William Kenneth Bush e Dylan Thomas si conoscono a 13 anni al Christ College, prestigiosa scuola privata gallese. L’uno riflessivo e affettuoso, l’altro impulsivo e brillante, diventano subito inseparabili. Will vive con i genitori, John e Liz, la sorella Catrin e il fratello Alex. Fin da piccolo è un ragazzo amichevole e riservato, molto legato alla famiglia e agli amici. Tranquillo, affettuoso, leale, legato alla famiglia e alla comunità. Dylan, nasce in una famiglia straordinariamente ricca, di origini scozzesi. Sua madre, Kirstie Howells, è un’ex modella internazionale legata all’agenzia Elite, mentre il padre, Scott Thomas, proviene da un’importante dinastia imprenditoriale gallese.

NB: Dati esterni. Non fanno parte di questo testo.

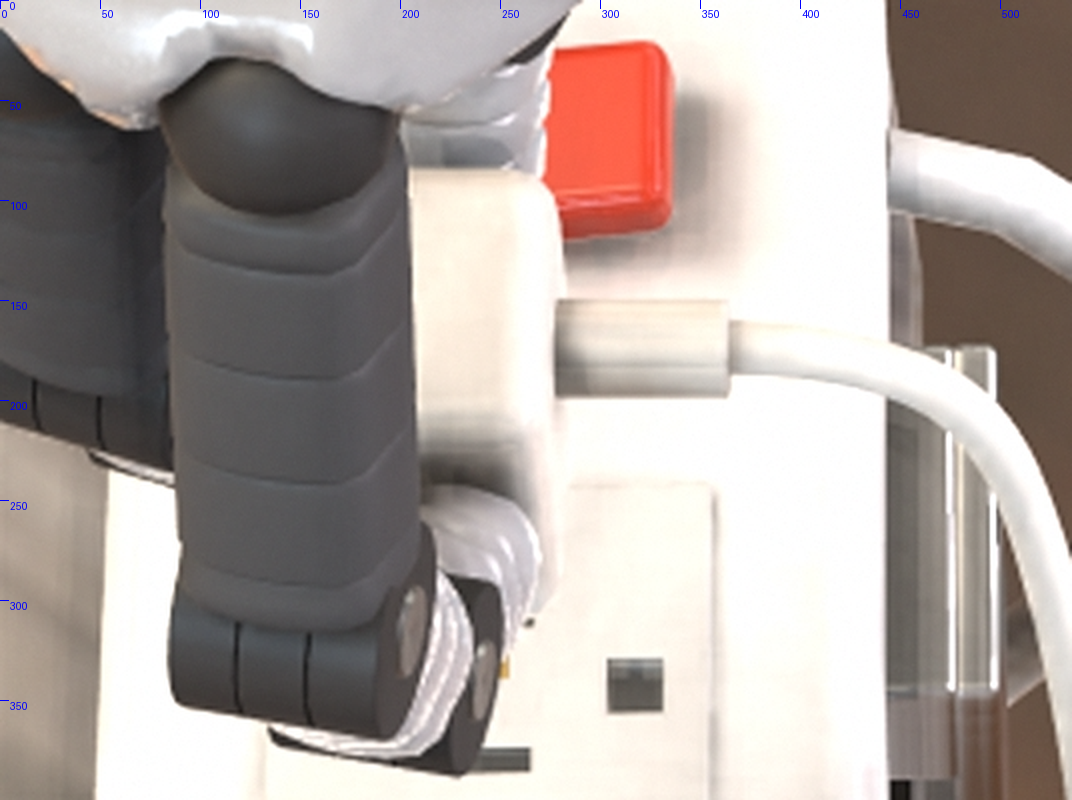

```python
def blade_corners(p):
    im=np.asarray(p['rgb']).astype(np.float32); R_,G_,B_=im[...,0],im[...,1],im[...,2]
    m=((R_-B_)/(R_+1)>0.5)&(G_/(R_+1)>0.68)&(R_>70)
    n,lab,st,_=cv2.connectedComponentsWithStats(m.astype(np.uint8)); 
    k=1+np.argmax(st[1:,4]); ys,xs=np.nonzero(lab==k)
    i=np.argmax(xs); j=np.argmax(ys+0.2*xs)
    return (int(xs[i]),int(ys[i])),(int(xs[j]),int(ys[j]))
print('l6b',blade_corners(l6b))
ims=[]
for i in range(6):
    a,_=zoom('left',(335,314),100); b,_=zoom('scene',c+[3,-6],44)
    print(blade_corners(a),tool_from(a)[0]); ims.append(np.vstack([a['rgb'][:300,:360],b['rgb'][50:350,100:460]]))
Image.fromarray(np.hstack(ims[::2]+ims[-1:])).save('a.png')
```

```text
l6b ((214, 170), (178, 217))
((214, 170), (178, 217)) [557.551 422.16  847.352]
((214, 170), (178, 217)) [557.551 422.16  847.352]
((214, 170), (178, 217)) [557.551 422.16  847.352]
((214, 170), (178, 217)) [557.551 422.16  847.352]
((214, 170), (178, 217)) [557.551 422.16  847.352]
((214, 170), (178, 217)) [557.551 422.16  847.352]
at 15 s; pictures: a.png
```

La fortuna familiare deriva dal nonno paterno, Sir Stanley Thomas, fondatore della Peter’s Food, venduta nel 1988 per 95 milioni di sterline. Un’eredità che rende Dylan il futuro erede di un patrimonio complessivo di circa 270 milioni di euro.

Ma dietro la facciata edulcorata si nasconde un’infanzia segnata da traumi profondi. A soli 3 anni, Dylan assiste a un episodio di violenza domestica tra i genitori che porta al divorzio dei due e alla condanna del padre a sei mesi di carcere.

L’unico equilibrio stabile di Dylan è proprio Will. Un rapporto di amicizia simbiotica che durerà dieci anni e sfocerà in una convivenza a Cardiff nel 2021.

Vivere insieme: due stili di vita in conflitto

Nell’appartamento in Chapel Street, la dinamica tra i due ragazzi si definisce con ruoli chiari: Will lavora come perito edile, è attivo, socialmente inserito; Dylan Thomas, invece, non studia, non lavora, non ha amici né obiettivi. Si appoggia completamente all’amico, che diventa per lui riferimento esclusivo. Convivono anche con Bruce, un cane affidato alla custodia di Dylan ma di fatto seguito da Will.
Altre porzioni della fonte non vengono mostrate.